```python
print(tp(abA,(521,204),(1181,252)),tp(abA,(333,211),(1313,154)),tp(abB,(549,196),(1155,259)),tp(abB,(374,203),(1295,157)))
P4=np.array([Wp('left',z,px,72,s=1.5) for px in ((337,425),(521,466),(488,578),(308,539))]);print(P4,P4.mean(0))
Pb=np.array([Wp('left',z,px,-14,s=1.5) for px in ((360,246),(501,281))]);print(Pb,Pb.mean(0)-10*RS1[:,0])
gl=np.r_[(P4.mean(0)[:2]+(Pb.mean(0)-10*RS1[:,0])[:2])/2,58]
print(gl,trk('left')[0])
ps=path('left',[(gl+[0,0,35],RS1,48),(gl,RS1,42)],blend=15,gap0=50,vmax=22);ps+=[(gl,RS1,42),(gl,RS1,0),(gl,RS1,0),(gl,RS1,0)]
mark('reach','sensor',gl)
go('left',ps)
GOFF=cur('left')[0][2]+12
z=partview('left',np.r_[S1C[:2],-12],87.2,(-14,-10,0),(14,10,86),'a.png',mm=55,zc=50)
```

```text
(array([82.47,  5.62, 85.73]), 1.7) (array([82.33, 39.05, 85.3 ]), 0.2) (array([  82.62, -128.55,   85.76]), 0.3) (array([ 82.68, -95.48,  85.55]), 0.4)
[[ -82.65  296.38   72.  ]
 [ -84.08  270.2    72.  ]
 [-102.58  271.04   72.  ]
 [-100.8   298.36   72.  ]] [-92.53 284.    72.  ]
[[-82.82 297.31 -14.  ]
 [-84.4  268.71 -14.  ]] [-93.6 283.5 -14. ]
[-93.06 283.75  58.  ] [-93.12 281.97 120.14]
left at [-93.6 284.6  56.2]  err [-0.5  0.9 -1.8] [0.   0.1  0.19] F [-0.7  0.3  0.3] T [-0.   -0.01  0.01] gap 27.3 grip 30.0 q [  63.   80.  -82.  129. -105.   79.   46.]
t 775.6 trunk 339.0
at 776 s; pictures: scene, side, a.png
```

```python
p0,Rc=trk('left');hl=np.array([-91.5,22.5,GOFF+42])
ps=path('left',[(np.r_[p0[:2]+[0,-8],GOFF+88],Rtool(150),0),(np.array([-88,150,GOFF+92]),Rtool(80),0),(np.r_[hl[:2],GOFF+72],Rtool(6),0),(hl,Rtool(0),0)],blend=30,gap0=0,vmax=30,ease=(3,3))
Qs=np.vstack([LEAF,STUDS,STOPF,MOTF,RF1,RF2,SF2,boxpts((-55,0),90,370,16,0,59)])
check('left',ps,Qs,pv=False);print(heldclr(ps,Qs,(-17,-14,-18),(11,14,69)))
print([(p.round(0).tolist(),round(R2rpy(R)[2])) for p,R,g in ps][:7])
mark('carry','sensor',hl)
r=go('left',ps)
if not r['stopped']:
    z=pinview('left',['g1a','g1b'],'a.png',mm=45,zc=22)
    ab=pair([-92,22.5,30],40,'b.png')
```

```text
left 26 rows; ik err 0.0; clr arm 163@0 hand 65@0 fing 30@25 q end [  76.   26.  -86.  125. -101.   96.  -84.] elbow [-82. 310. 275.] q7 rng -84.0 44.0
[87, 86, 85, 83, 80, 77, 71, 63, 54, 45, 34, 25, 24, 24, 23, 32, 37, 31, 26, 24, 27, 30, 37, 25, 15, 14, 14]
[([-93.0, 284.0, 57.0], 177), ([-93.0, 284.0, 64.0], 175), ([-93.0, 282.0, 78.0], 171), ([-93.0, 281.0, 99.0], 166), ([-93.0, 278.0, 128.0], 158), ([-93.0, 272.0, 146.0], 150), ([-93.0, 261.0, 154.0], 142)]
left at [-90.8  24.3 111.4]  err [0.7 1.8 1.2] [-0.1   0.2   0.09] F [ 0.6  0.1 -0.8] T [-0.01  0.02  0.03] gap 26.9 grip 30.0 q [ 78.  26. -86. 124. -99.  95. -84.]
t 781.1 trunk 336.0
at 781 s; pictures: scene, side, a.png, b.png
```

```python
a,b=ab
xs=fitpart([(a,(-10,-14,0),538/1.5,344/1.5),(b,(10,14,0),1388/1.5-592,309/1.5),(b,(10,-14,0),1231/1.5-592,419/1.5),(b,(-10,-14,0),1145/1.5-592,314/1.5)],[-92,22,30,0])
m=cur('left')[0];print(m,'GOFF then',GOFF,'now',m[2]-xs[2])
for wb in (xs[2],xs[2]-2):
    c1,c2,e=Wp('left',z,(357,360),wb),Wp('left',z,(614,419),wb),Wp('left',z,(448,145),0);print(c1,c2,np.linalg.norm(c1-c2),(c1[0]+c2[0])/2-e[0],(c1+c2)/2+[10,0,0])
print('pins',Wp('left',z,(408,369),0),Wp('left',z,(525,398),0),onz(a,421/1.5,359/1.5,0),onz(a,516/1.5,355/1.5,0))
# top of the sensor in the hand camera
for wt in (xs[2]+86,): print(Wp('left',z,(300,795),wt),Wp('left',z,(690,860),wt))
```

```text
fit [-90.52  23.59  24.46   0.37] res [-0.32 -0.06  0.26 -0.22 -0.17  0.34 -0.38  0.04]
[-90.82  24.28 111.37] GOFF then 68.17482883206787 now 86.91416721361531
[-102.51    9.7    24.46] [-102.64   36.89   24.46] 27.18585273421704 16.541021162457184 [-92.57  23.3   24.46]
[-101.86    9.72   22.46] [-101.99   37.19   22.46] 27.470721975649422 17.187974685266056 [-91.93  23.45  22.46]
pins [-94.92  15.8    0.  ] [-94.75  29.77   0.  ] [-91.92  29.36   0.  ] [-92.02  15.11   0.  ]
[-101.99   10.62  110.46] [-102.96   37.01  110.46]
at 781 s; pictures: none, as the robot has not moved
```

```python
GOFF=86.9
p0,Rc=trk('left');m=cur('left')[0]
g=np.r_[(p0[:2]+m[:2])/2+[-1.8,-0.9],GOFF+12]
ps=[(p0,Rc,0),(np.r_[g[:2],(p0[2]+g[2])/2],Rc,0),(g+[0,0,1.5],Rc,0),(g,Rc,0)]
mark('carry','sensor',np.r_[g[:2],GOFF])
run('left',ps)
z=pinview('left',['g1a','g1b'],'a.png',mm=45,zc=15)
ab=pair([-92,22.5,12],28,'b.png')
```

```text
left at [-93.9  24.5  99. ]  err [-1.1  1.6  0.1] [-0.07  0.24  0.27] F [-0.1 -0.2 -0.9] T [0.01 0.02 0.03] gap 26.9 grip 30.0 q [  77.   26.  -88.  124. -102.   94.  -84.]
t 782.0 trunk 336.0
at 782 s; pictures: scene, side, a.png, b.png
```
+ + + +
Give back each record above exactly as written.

```python
print(tp(abA,(521,204),(1181,252)),tp(abA,(333,211),(1313,154)),tp(abB,(549,196),(1155,259)),tp(abB,(374,203),(1295,157)))
P4=np.array([Wp('left',z,px,72,s=1.5) for px in ((337,425),(521,466),(488,578),(308,539))]);print(P4,P4.mean(0))
Pb=np.array([Wp('left',z,px,-14,s=1.5) for px in ((360,246),(501,281))]);print(Pb,Pb.mean(0)-10*RS1[:,0])
gl=np.r_[(P4.mean(0)[:2]+(Pb.mean(0)-10*RS1[:,0])[:2])/2,58]
print(gl,trk('left')[0])
ps=path('left',[(gl+[0,0,35],RS1,48),(gl,RS1,42)],blend=15,gap0=50,vmax=22);ps+=[(gl,RS1,42),(gl,RS1,0),(gl,RS1,0),(gl,RS1,0)]
mark('reach','sensor',gl)
go('left',ps)
GOFF=cur('left')[0][2]+12
z=partview('left',np.r_[S1C[:2],-12],87.2,(-14,-10,0),(14,10,86),'a.png',mm=55,zc=50)
```

```text
(array([82.47,  5.62, 85.73]), 1.7) (array([82.33, 39.05, 85.3 ]), 0.2) (array([  82.62, -128.55,   85.76]), 0.3) (array([ 82.68, -95.48,  85.55]), 0.4)
[[ -82.65  296.38   72.  ]
 [ -84.08  270.2    72.  ]
 [-102.58  271.04   72.  ]
 [-100.8   298.36   72.  ]] [-92.53 284.    72.  ]
[[-82.82 297.31 -14.  ]
 [-84.4  268.71 -14.  ]] [-93.6 283.5 -14. ]
[-93.06 283.75  58.  ] [-93.12 281.97 120.14]
left at [-93.6 284.6  56.2]  err [-0.5  0.9 -1.8] [0.   0.1  0.19] F [-0.7  0.3  0.3] T [-0.   -0.01  0.01] gap 27.3 grip 30.0 q [  63.   80.  -82.  129. -105.   79.   46.]
t 775.6 trunk 339.0
at 776 s; pictures: scene, side, a.png
```

```python
p0,Rc=trk('left');hl=np.array([-91.5,22.5,GOFF+42])
ps=path('left',[(np.r_[p0[:2]+[0,-8],GOFF+88],Rtool(150),0),(np.array([-88,150,GOFF+92]),Rtool(80),0),(np.r_[hl[:2],GOFF+72],Rtool(6),0),(hl,Rtool(0),0)],blend=30,gap0=0,vmax=30,ease=(3,3))
Qs=np.vstack([LEAF,STUDS,STOPF,MOTF,RF1,RF2,SF2,boxpts((-55,0),90,370,16,0,59)])
check('left',ps,Qs,pv=False);print(heldclr(ps,Qs,(-17,-14,-18),(11,14,69)))
print([(p.round(0).tolist(),round(R2rpy(R)[2])) for p,R,g in ps][:7])
mark('carry','sensor',hl)
r=go('left',ps)
if not r['stopped']:
    z=pinview('left',['g1a','g1b'],'a.png',mm=45,zc=22)
    ab=pair([-92,22.5,30],40,'b.png')
```

```text
left 26 rows; ik err 0.0; clr arm 163@0 hand 65@0 fing 30@25 q end [  76.   26.  -86.  125. -101.   96.  -84.] elbow [-82. 310. 275.] q7 rng -84.0 44.0
[87, 86, 85, 83, 80, 77, 71, 63, 54, 45, 34, 25, 24, 24, 23, 32, 37, 31, 26, 24, 27, 30, 37, 25, 15, 14, 14]
[([-93.0, 284.0, 57.0], 177), ([-93.0, 284.0, 64.0], 175), ([-93.0, 282.0, 78.0], 171), ([-93.0, 281.0, 99.0], 166), ([-93.0, 278.0, 128.0], 158), ([-93.0, 272.0, 146.0], 150), ([-93.0, 261.0, 154.0], 142)]
left at [-90.8  24.3 111.4]  err [0.7 1.8 1.2] [-0.1   0.2   0.09] F [ 0.6  0.1 -0.8] T [-0.01  0.02  0.03] gap 26.9 grip 30.0 q [ 78.  26. -86. 124. -99.  95. -84.]
t 781.1 trunk 336.0
at 781 s; pictures: scene, side, a.png, b.png
```

```python
a,b=ab
xs=fitpart([(a,(-10,-14,0),538/1.5,344/1.5),(b,(10,14,0),1388/1.5-592,309/1.5),(b,(10,-14,0),1231/1.5-592,419/1.5),(b,(-10,-14,0),1145/1.5-592,314/1.5)],[-92,22,30,0])
m=cur('left')[0];print(m,'GOFF then',GOFF,'now',m[2]-xs[2])
for wb in (xs[2],xs[2]-2):
    c1,c2,e=Wp('left',z,(357,360),wb),Wp('left',z,(614,419),wb),Wp('left',z,(448,145),0);print(c1,c2,np.linalg.norm(c1-c2),(c1[0]+c2[0])/2-e[0],(c1+c2)/2+[10,0,0])
print('pins',Wp('left',z,(408,369),0),Wp('left',z,(525,398),0),onz(a,421/1.5,359/1.5,0),onz(a,516/1.5,355/1.5,0))
# top of the sensor in the hand camera
for wt in (xs[2]+86,): print(Wp('left',z,(300,795),wt),Wp('left',z,(690,860),wt))
```

```text
fit [-90.52  23.59  24.46   0.37] res [-0.32 -0.06  0.26 -0.22 -0.17  0.34 -0.38  0.04]
[-90.82  24.28 111.37] GOFF then 68.17482883206787 now 86.91416721361531
[-102.51    9.7    24.46] [-102.64   36.89   24.46] 27.18585273421704 16.541021162457184 [-92.57  23.3   24.46]
[-101.86    9.72   22.46] [-101.99   37.19   22.46] 27.470721975649422 17.187974685266056 [-91.93  23.45  22.46]
pins [-94.92  15.8    0.  ] [-94.75  29.77   0.  ] [-91.92  29.36   0.  ] [-92.02  15.11   0.  ]
[-101.99   10.62  110.46] [-102.96   37.01  110.46]
at 781 s; pictures: none, as the robot has not moved
```

```python
GOFF=86.9
p0,Rc=trk('left');m=cur('left')[0]
g=np.r_[(p0[:2]+m[:2])/2+[-1.8,-0.9],GOFF+12]
ps=[(p0,Rc,0),(np.r_[g[:2],(p0[2]+g[2])/2],Rc,0),(g+[0,0,1.5],Rc,0),(g,Rc,0)]
mark('carry','sensor',np.r_[g[:2],GOFF])
run('left',ps)
z=pinview('left',['g1a','g1b'],'a.png',mm=45,zc=15)
ab=pair([-92,22.5,12],28,'b.png')
```

```text
left at [-93.9  24.5  99. ]  err [-1.1  1.6  0.1] [-0.07  0.24  0.27] F [-0.1 -0.2 -0.9] T [0.01 0.02 0.03] gap 26.9 grip 30.0 q [  77.   26.  -88.  124. -102.   94.  -84.]
t 782.0 trunk 336.0
at 782 s; pictures: scene, side, a.png, b.png
```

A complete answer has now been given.